Zanjada la cuestión más peliaguda, lo cierto es que los problemas no acabaron aquí, ya que dos de las familias de la zona se enfrentaron entonces por conseguir que la casa de Dios se levantara en su propio terreno. Por fortuna, las dos haciendas, Can Curt y Can Berri, eran colindantes y el conflicto pudo solucionarse construyendo el edificio en el centro, entre dos tierras. La fachada, además, mira hacia el Norte, una rareza en las parroquias pitiusas, porque los señores del pueblo se empeñaron en que mirara hacia sus casas.

Ya entrado el siglo XIX, aún no habían acabado las obras y un tercer obispo, Climent Locer, tuvo que vérselas también con los feligreses de Sant Agustí des Vedrà, que tampoco se mostraban conformes con las aportaciones vecinales para las obras; aunque los templos pertenecen hoy a la Iglesia, lo cierto es que no los pagó precisamente el Vaticano, sino que fueron pagados y levantados por el pueblo.

En el año 1809, según la información recogida por Joan Marí Cardona, el obispo, entonces ya Blas Jacobo Beltrán, entregó un sagrario nuevo a la iglesia. Y como en esa aportación del archivo diocesano nada se dice ya de las obras y sus múltiples contratiempos, se da por hecho que el templo estaba ya listo entonces.

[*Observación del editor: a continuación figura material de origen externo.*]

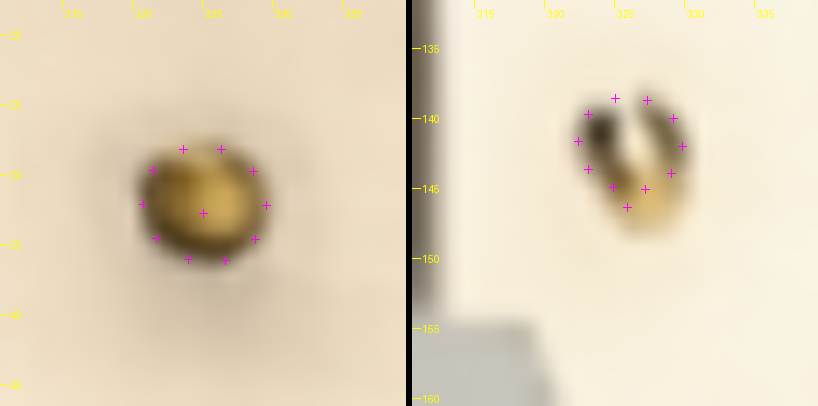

En los 50 se construyeron varias capillas a lo largo de la nave central y de la imagen del santo titular de la parroquia. Y en los 60 hubo que añadir tirantes en el techo y reforzar los contrafuertes exteriores porque el muro de Poniente, la fachada sin encalar, se escoró peligrosamente, consecuencia de haber edificado entre dos terrenos de distinta consistencia por el capricho de los señores del pueblo.